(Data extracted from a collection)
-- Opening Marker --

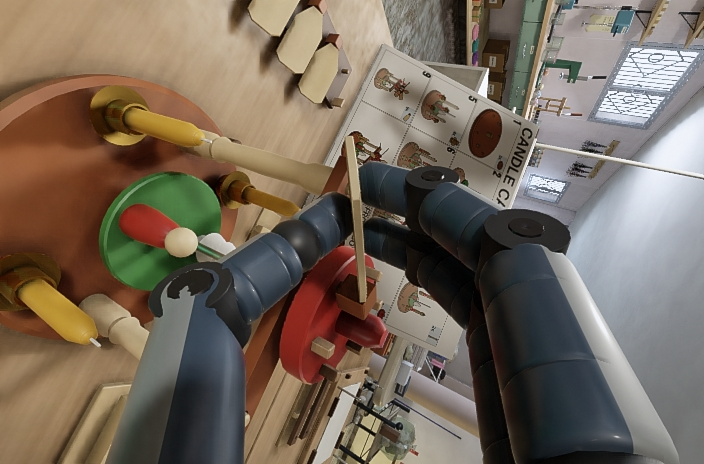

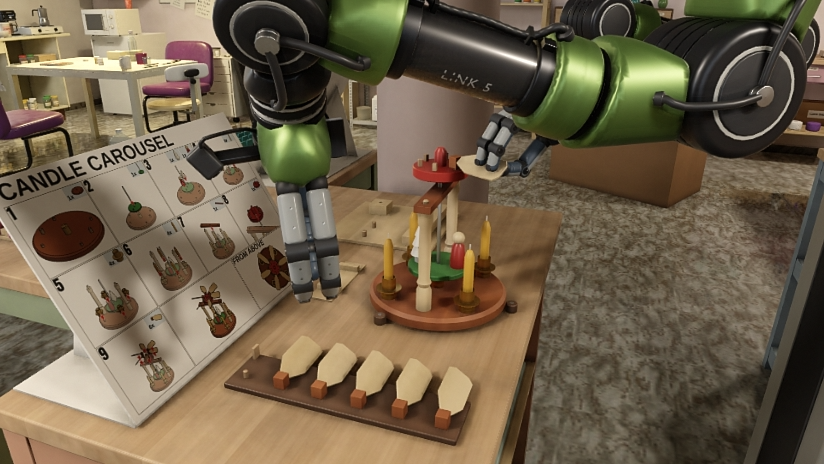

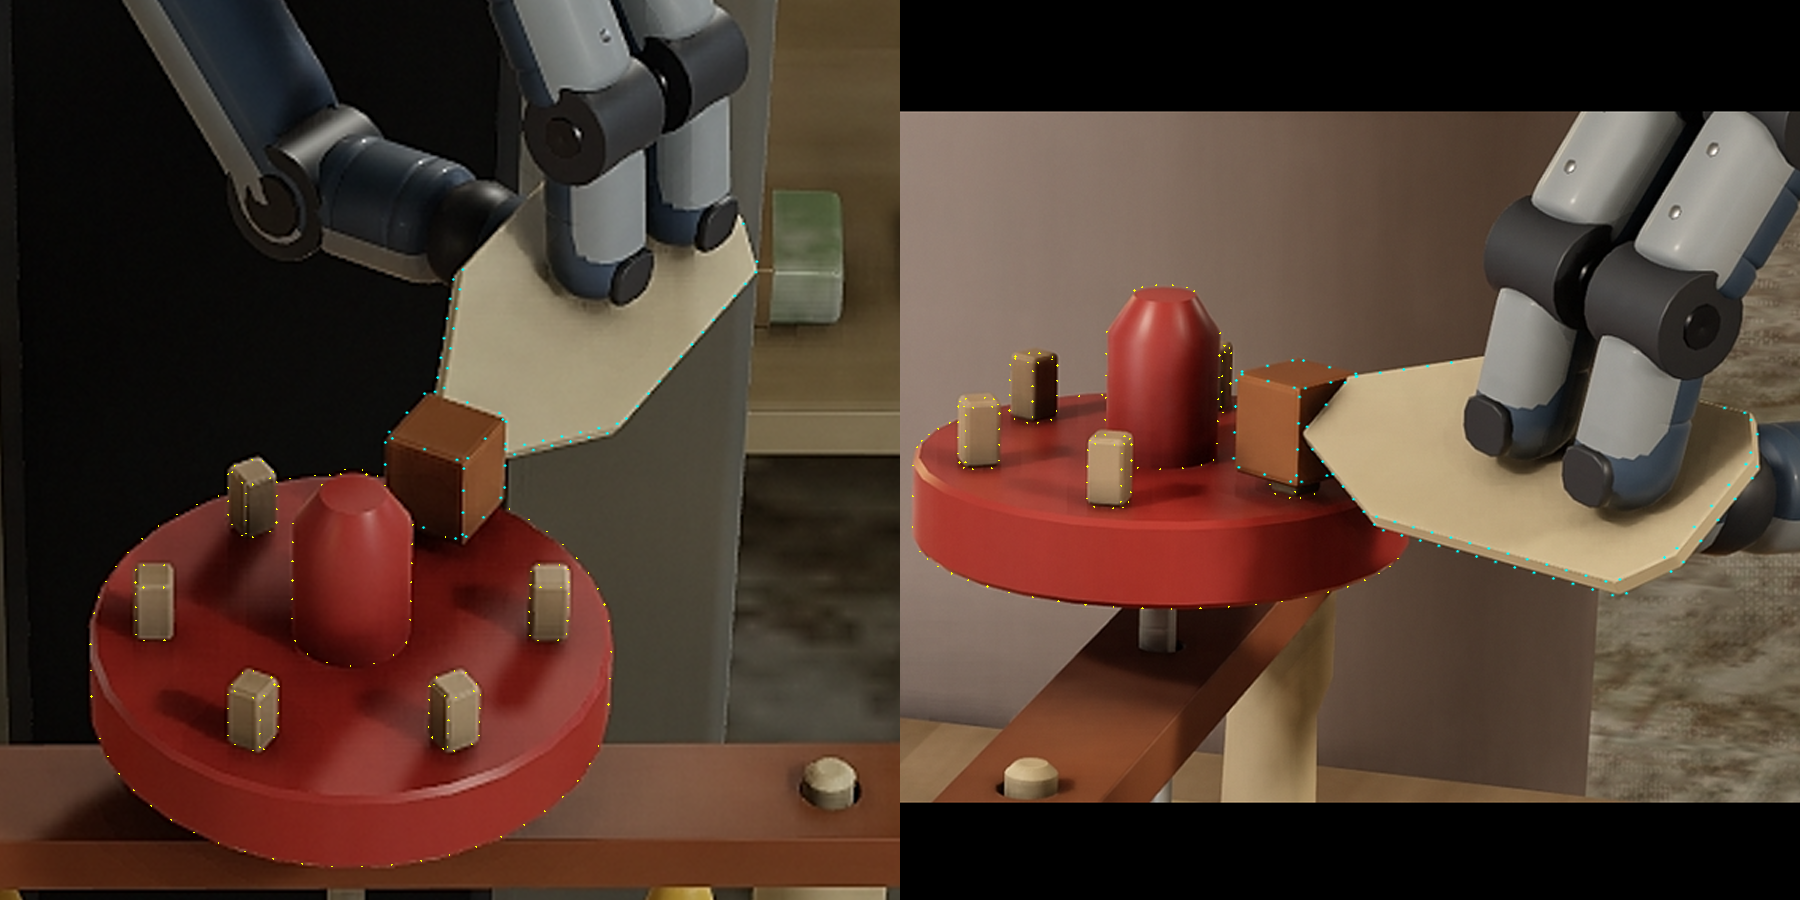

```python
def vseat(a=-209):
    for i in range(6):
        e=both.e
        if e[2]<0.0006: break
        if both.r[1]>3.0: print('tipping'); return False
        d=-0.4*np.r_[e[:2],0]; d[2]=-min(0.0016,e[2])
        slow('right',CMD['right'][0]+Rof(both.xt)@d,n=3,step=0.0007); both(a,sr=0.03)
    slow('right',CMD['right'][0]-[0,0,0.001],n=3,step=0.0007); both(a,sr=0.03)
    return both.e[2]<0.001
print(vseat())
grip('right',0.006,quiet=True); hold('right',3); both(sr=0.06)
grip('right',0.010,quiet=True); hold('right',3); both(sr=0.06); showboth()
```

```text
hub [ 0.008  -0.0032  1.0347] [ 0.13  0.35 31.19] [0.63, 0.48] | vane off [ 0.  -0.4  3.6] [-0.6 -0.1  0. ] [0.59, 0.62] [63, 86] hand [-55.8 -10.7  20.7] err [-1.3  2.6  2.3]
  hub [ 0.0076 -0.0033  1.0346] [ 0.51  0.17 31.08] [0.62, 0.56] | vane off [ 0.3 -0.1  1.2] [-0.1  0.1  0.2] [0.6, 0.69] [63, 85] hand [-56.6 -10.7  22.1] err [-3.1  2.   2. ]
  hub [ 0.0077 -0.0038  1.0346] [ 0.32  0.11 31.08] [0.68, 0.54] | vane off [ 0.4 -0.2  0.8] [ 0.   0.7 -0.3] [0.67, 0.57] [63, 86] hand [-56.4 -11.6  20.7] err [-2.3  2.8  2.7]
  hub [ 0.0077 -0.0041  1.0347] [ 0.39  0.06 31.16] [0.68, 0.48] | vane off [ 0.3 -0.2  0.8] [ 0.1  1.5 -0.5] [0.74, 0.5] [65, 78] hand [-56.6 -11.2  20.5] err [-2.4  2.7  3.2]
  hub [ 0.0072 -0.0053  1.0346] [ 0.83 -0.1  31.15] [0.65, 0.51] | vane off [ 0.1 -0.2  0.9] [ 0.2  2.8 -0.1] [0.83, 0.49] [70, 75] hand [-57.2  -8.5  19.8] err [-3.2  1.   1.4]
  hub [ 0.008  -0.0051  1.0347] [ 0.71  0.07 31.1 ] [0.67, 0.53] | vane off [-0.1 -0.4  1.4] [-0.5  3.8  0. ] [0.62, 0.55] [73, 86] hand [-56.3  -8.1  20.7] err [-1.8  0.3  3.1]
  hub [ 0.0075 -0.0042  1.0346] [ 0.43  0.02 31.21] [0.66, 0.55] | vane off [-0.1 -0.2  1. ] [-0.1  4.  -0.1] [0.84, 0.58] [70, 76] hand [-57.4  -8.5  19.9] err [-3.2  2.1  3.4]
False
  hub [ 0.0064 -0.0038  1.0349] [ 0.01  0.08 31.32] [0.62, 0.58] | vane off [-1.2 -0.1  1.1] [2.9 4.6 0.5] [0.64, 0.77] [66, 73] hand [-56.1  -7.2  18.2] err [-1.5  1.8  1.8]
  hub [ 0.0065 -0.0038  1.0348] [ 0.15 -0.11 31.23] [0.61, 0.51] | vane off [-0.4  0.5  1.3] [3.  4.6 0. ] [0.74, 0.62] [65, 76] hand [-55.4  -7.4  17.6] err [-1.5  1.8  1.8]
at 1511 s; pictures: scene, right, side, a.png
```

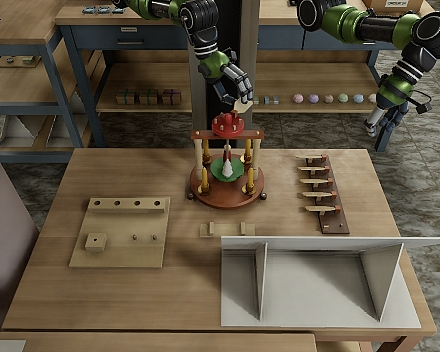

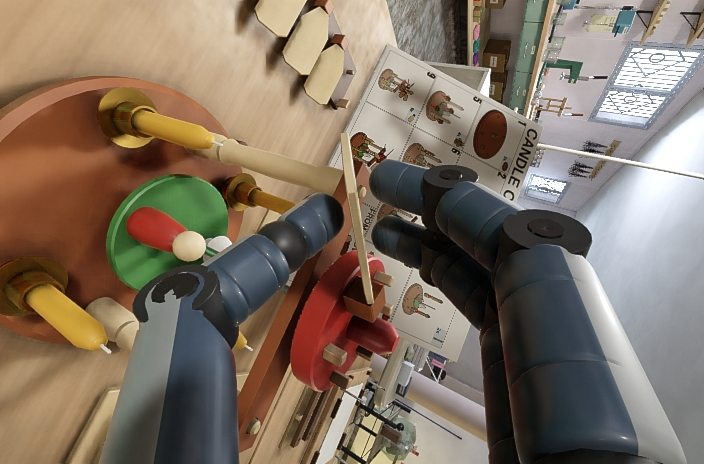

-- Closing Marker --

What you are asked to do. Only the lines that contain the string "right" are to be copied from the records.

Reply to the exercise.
        slow('right',CMD['right'][0]+Rof(both.xt)@d,n=3,step=0.0007); both(a,sr=0.03)
    slow('right',CMD['right'][0]-[0,0,0.001],n=3,step=0.0007); both(a,sr=0.03)
grip('right',0.006,quiet=True); hold('right',3); both(sr=0.06)
grip('right',0.010,quiet=True); hold('right',3); both(sr=0.06); showboth()
at 1511 s; pictures: scene, right, side, a.png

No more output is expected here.